No entanto, depois disso, Ueda e seus vice-presidentes começaram a dar sutis indícios de ajustes, chamando mais atenção para os efeitos colaterais do YCC e mudando a forma como descreviam a inflação recente.

O vice-governador Ryozo Himino disse à ANBLE no final de junho que a inflação estava mais forte do que o projetado anteriormente e impulsionada cada vez mais pela demanda doméstica.

Uma semana depois, o vice-governador Shinichi Uchida disse ao jornal Nikkei que o BOJ decidiria se modificaria o limite de rendimento examinando “o impacto que teve na intermediação financeira e no funcionamento do mercado”.

O governo continuou pressionando o BOJ para prestar mais atenção às consequências do mercado cambial de sua política.

Uchida, um banqueiro central de carreira que concebeu muitas das políticas não convencionais do BOJ, coordenou-se com o governo e manteve contato próximo com o principal diplomata cambial do Japão, Masato Kanda.

À medida que o iene caía para uma mínima de duas semanas perto de 142 em relação ao dólar, Kanda sugeriu em 21 de julho que sinais crescentes de inflação poderiam levar o BOJ a ajustar em breve sua abordagem de estímulo.

O BOJ fez ajustes no YCC na reunião realizada uma semana depois, afirmando que a medida visava mitigar os efeitos colaterais, como a “volatilidade no mercado de câmbio”.

O vice-governador Uchida disse aos repórteres nesta semana que evitar a volatilidade das taxas de câmbio seria um dos fatores enfatizados pelo banco central na condução da política.

Os comentários de Uchida marcaram uma rara incursão do BOJ nas preocupações com a taxa de câmbio, que historicamente é de responsabilidade do governo.

“O BOJ já controla os rendimentos dos títulos japoneses”, disse uma quarta fonte. “Ele não pode controlar completamente os movimentos do iene, mas, no mínimo, pode estar mais atento ao impacto deles na economia.”

No entanto que o BOJ apresente a medida, alguns analistas veem a ação de julho como o primeiro passo em direção à normalização da política.

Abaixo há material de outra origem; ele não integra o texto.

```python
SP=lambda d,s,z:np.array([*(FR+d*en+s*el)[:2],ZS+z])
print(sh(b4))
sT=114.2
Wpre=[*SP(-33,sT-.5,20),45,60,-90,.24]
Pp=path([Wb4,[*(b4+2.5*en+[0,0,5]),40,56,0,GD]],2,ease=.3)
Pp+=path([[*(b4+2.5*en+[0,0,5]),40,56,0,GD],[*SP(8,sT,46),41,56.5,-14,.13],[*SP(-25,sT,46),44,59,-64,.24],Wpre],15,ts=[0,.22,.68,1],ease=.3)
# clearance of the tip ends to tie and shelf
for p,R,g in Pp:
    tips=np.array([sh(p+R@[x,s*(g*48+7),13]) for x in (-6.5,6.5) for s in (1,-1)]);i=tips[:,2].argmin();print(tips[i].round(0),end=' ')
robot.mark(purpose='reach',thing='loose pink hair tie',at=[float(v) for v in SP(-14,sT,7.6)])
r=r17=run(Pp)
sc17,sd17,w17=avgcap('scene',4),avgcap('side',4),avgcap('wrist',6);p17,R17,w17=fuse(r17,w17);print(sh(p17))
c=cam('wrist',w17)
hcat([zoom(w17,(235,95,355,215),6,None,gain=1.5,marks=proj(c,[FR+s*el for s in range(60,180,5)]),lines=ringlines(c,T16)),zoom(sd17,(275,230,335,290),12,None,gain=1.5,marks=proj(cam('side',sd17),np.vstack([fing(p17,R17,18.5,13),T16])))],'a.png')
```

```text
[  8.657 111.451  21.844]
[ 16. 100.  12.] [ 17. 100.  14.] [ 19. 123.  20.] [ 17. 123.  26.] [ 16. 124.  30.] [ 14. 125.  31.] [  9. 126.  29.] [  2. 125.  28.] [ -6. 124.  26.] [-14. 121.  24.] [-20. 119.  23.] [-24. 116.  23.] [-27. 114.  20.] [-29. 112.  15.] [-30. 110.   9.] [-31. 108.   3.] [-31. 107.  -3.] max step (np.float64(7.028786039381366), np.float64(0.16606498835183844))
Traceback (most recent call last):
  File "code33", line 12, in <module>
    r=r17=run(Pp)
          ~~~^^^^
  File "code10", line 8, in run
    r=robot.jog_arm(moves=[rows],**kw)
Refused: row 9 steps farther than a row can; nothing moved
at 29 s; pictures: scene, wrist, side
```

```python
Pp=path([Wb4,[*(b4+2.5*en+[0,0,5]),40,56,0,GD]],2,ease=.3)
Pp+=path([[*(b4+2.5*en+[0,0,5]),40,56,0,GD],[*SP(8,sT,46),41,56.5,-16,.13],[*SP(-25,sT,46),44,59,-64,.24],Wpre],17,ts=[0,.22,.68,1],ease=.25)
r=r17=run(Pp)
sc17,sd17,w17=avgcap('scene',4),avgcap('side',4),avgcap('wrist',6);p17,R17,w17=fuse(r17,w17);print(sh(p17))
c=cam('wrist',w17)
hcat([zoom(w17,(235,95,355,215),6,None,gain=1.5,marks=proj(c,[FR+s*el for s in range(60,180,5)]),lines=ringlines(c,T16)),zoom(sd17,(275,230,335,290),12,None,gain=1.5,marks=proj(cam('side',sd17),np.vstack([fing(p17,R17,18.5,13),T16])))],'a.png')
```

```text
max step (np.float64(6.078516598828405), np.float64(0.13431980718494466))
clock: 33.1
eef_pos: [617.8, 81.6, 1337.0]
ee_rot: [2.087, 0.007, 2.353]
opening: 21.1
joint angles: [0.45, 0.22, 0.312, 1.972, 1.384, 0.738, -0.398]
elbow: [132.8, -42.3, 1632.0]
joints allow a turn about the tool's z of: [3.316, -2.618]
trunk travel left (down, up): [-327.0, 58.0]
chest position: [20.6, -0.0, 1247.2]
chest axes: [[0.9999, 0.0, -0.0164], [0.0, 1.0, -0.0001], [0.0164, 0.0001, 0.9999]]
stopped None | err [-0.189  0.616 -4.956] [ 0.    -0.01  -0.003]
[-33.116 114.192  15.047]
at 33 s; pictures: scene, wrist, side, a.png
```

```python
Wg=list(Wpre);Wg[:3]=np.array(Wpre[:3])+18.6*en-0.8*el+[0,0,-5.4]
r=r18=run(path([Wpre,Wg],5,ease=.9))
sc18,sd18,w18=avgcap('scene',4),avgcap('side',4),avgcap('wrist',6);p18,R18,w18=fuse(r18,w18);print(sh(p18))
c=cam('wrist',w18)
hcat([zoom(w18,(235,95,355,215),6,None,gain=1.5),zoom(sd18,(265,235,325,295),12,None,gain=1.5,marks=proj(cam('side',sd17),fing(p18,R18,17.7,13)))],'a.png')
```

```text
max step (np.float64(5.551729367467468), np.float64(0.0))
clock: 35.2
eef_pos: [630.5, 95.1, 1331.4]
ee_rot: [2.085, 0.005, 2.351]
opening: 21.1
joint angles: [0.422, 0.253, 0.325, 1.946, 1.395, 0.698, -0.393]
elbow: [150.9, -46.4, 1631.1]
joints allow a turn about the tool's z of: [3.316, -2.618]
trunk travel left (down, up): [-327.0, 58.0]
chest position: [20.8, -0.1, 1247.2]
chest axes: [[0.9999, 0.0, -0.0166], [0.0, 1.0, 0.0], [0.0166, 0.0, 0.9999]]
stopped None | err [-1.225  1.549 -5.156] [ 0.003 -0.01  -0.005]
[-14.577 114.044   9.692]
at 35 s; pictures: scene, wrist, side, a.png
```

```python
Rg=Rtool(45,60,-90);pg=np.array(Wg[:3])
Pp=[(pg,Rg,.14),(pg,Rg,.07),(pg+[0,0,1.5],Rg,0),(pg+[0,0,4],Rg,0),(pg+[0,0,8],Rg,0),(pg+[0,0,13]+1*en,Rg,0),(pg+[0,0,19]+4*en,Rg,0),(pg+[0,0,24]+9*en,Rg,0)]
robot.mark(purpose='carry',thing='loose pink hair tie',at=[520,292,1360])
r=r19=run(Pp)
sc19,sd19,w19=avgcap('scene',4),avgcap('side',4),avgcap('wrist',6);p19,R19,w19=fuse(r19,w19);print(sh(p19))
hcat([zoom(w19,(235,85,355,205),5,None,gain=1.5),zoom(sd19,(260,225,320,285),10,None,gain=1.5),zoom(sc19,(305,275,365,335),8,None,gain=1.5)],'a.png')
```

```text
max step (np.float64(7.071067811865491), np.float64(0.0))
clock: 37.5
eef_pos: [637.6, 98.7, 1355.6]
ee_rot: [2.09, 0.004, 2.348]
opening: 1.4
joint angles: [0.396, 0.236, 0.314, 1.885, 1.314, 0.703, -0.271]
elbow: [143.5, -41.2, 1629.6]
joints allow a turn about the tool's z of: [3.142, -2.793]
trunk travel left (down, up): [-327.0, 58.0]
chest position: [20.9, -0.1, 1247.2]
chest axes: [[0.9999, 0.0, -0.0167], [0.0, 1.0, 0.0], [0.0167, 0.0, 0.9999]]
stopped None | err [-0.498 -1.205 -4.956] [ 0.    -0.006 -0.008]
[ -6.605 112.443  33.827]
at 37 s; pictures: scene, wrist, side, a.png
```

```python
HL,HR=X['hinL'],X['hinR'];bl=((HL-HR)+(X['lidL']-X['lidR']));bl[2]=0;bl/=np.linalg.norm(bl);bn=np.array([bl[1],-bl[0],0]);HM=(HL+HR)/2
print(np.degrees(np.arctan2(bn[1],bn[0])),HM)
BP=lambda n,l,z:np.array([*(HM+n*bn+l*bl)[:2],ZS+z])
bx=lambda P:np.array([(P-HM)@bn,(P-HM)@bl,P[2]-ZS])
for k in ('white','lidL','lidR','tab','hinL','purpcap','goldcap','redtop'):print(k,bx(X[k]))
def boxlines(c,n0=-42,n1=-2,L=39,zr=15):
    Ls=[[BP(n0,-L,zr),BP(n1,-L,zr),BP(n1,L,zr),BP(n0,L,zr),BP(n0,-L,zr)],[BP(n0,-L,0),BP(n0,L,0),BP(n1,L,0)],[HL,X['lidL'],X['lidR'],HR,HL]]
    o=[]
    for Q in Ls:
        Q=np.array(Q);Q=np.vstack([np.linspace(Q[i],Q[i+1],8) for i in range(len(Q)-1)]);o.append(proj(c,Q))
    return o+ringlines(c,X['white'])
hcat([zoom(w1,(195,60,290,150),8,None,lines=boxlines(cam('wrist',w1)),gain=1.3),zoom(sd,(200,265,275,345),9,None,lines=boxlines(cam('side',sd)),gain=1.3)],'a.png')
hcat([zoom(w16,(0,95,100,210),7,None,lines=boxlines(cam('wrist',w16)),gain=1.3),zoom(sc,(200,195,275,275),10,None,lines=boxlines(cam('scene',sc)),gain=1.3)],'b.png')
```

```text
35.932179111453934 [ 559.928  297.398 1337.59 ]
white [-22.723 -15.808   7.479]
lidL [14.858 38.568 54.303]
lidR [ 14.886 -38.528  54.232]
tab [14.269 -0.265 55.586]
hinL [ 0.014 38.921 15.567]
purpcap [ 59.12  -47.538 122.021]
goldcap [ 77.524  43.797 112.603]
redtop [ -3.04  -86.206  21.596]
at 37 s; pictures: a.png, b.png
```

Embora o limite de 0,5% para o rendimento de 10 anos ainda esteja em vigor, agora é obsoleto, com um novo teto efetivo de 1,0% estabelecido na semana passada.

O BOJ agora intervirá apenas quando o rendimento de 10 anos se aproximar de 1% – um nível que sua equipe não acredita que será alcançado nas condições econômicas atuais.

“A medida da semana passada tornou o YCC um esquema bastante flexível. Foi um caso de teste, ou um exercício preliminar, em direção à normalização futura da política”, disse o ex-membro do conselho do BOJ Takahide Kiuchi.

“É um exemplo de como o BOJ vai desmantelar gradualmente o estímulo legado por Kuroda.”